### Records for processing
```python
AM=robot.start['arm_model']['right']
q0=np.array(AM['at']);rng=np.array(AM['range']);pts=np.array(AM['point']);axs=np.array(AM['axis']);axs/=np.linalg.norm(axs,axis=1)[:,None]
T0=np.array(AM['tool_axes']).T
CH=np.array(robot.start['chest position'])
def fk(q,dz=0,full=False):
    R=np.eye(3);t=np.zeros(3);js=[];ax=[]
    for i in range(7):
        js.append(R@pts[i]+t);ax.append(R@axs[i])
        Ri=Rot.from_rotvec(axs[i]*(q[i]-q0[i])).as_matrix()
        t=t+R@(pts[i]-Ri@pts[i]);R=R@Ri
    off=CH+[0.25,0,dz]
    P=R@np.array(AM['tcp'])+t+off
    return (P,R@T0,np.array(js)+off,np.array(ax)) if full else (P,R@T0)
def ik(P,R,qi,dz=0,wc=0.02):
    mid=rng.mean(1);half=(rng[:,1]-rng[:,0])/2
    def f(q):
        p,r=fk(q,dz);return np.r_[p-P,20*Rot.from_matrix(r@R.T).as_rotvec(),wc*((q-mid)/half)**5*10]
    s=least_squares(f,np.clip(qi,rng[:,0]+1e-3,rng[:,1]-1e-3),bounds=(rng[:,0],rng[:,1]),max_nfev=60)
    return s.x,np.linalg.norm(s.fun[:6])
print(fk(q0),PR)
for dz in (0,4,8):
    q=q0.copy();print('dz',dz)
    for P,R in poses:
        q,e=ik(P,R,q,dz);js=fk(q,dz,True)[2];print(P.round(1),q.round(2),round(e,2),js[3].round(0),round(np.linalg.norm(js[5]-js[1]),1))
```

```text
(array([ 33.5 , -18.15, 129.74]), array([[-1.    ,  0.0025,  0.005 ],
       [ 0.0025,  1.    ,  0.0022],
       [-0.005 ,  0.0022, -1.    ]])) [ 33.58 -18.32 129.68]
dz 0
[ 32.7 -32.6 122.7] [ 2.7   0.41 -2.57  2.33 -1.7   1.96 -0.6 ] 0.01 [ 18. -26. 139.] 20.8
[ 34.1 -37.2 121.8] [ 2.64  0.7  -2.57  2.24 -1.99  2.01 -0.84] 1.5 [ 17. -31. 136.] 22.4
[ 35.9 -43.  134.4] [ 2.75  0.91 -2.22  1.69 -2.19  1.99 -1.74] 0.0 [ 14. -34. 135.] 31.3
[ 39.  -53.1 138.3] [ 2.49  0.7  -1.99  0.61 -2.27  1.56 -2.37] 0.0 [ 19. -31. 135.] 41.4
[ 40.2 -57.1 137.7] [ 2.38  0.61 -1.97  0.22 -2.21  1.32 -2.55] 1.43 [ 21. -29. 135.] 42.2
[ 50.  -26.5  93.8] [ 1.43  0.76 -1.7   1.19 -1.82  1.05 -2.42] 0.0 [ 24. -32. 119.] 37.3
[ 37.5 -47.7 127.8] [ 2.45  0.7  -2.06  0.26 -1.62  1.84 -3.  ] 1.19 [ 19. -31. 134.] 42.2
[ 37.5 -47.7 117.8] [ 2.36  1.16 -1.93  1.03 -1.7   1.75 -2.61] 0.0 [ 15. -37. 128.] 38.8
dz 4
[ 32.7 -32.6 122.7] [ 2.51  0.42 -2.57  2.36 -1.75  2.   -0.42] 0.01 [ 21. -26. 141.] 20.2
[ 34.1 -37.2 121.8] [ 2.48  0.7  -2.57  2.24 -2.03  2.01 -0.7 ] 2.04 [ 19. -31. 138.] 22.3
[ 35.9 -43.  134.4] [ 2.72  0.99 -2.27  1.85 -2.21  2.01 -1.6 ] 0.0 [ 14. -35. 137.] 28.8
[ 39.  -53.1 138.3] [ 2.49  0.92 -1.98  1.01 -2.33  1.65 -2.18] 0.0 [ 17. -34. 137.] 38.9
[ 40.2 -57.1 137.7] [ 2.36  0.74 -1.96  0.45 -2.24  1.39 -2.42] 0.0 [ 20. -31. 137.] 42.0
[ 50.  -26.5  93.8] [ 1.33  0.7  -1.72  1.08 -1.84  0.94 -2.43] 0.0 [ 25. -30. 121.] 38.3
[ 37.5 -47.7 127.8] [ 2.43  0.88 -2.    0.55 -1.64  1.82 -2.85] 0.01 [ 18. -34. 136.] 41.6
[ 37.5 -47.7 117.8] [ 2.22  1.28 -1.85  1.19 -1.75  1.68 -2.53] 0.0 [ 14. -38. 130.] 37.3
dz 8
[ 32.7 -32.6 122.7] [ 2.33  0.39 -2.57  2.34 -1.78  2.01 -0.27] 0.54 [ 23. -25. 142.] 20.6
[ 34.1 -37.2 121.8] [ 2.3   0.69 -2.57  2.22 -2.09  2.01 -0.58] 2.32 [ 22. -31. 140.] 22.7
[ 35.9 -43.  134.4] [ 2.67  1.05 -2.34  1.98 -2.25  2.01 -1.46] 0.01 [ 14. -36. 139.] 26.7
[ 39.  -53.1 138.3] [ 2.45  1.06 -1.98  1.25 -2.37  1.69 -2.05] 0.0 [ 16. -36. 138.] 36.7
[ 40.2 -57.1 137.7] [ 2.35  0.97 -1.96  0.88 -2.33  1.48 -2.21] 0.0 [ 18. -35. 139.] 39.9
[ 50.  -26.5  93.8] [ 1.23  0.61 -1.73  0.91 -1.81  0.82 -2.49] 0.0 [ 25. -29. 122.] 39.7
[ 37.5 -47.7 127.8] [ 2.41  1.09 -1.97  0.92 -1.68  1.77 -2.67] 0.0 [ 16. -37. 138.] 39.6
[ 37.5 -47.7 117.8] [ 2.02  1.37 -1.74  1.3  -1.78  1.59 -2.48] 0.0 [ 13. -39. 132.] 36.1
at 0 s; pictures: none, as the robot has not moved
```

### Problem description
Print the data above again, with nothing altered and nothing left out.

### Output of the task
```python
AM=robot.start['arm_model']['right']
q0=np.array(AM['at']);rng=np.array(AM['range']);pts=np.array(AM['point']);axs=np.array(AM['axis']);axs/=np.linalg.norm(axs,axis=1)[:,None]
T0=np.array(AM['tool_axes']).T
CH=np.array(robot.start['chest position'])
def fk(q,dz=0,full=False):
    R=np.eye(3);t=np.zeros(3);js=[];ax=[]
    for i in range(7):
        js.append(R@pts[i]+t);ax.append(R@axs[i])
        Ri=Rot.from_rotvec(axs[i]*(q[i]-q0[i])).as_matrix()
        t=t+R@(pts[i]-Ri@pts[i]);R=R@Ri
    off=CH+[0.25,0,dz]
    P=R@np.array(AM['tcp'])+t+off
    return (P,R@T0,np.array(js)+off,np.array(ax)) if full else (P,R@T0)
def ik(P,R,qi,dz=0,wc=0.02):
    mid=rng.mean(1);half=(rng[:,1]-rng[:,0])/2
    def f(q):
        p,r=fk(q,dz);return np.r_[p-P,20*Rot.from_matrix(r@R.T).as_rotvec(),wc*((q-mid)/half)**5*10]
    s=least_squares(f,np.clip(qi,rng[:,0]+1e-3,rng[:,1]-1e-3),bounds=(rng[:,0],rng[:,1]),max_nfev=60)
    return s.x,np.linalg.norm(s.fun[:6])
print(fk(q0),PR)
for dz in (0,4,8):
    q=q0.copy();print('dz',dz)
    for P,R in poses:
        q,e=ik(P,R,q,dz);js=fk(q,dz,True)[2];print(P.round(1),q.round(2),round(e,2),js[3].round(0),round(np.linalg.norm(js[5]-js[1]),1))
```

```text
(array([ 33.5 , -18.15, 129.74]), array([[-1.    ,  0.0025,  0.005 ],
       [ 0.0025,  1.    ,  0.0022],
       [-0.005 ,  0.0022, -1.    ]])) [ 33.58 -18.32 129.68]
dz 0
[ 32.7 -32.6 122.7] [ 2.7   0.41 -2.57  2.33 -1.7   1.96 -0.6 ] 0.01 [ 18. -26. 139.] 20.8
[ 34.1 -37.2 121.8] [ 2.64  0.7  -2.57  2.24 -1.99  2.01 -0.84] 1.5 [ 17. -31. 136.] 22.4
[ 35.9 -43.  134.4] [ 2.75  0.91 -2.22  1.69 -2.19  1.99 -1.74] 0.0 [ 14. -34. 135.] 31.3
[ 39.  -53.1 138.3] [ 2.49  0.7  -1.99  0.61 -2.27  1.56 -2.37] 0.0 [ 19. -31. 135.] 41.4
[ 40.2 -57.1 137.7] [ 2.38  0.61 -1.97  0.22 -2.21  1.32 -2.55] 1.43 [ 21. -29. 135.] 42.2
[ 50.  -26.5  93.8] [ 1.43  0.76 -1.7   1.19 -1.82  1.05 -2.42] 0.0 [ 24. -32. 119.] 37.3
[ 37.5 -47.7 127.8] [ 2.45  0.7  -2.06  0.26 -1.62  1.84 -3.  ] 1.19 [ 19. -31. 134.] 42.2
[ 37.5 -47.7 117.8] [ 2.36  1.16 -1.93  1.03 -1.7   1.75 -2.61] 0.0 [ 15. -37. 128.] 38.8
dz 4
[ 32.7 -32.6 122.7] [ 2.51  0.42 -2.57  2.36 -1.75  2.   -0.42] 0.01 [ 21. -26. 141.] 20.2
[ 34.1 -37.2 121.8] [ 2.48  0.7  -2.57  2.24 -2.03  2.01 -0.7 ] 2.04 [ 19. -31. 138.] 22.3
[ 35.9 -43.  134.4] [ 2.72  0.99 -2.27  1.85 -2.21  2.01 -1.6 ] 0.0 [ 14. -35. 137.] 28.8
[ 39.  -53.1 138.3] [ 2.49  0.92 -1.98  1.01 -2.33  1.65 -2.18] 0.0 [ 17. -34. 137.] 38.9
[ 40.2 -57.1 137.7] [ 2.36  0.74 -1.96  0.45 -2.24  1.39 -2.42] 0.0 [ 20. -31. 137.] 42.0
[ 50.  -26.5  93.8] [ 1.33  0.7  -1.72  1.08 -1.84  0.94 -2.43] 0.0 [ 25. -30. 121.] 38.3
[ 37.5 -47.7 127.8] [ 2.43  0.88 -2.    0.55 -1.64  1.82 -2.85] 0.01 [ 18. -34. 136.] 41.6
[ 37.5 -47.7 117.8] [ 2.22  1.28 -1.85  1.19 -1.75  1.68 -2.53] 0.0 [ 14. -38. 130.] 37.3
dz 8
[ 32.7 -32.6 122.7] [ 2.33  0.39 -2.57  2.34 -1.78  2.01 -0.27] 0.54 [ 23. -25. 142.] 20.6
[ 34.1 -37.2 121.8] [ 2.3   0.69 -2.57  2.22 -2.09  2.01 -0.58] 2.32 [ 22. -31. 140.] 22.7
[ 35.9 -43.  134.4] [ 2.67  1.05 -2.34  1.98 -2.25  2.01 -1.46] 0.01 [ 14. -36. 139.] 26.7
[ 39.  -53.1 138.3] [ 2.45  1.06 -1.98  1.25 -2.37  1.69 -2.05] 0.0 [ 16. -36. 138.] 36.7
[ 40.2 -57.1 137.7] [ 2.35  0.97 -1.96  0.88 -2.33  1.48 -2.21] 0.0 [ 18. -35. 139.] 39.9
[ 50.  -26.5  93.8] [ 1.23  0.61 -1.73  0.91 -1.81  0.82 -2.49] 0.0 [ 25. -29. 122.] 39.7
[ 37.5 -47.7 127.8] [ 2.41  1.09 -1.97  0.92 -1.68  1.77 -2.67] 0.0 [ 16. -37. 138.] 39.6
[ 37.5 -47.7 117.8] [ 2.02  1.37 -1.74  1.3  -1.78  1.59 -2.48] 0.0 [ 13. -39. 132.] 36.1
at 0 s; pictures: none, as the robot has not moved
```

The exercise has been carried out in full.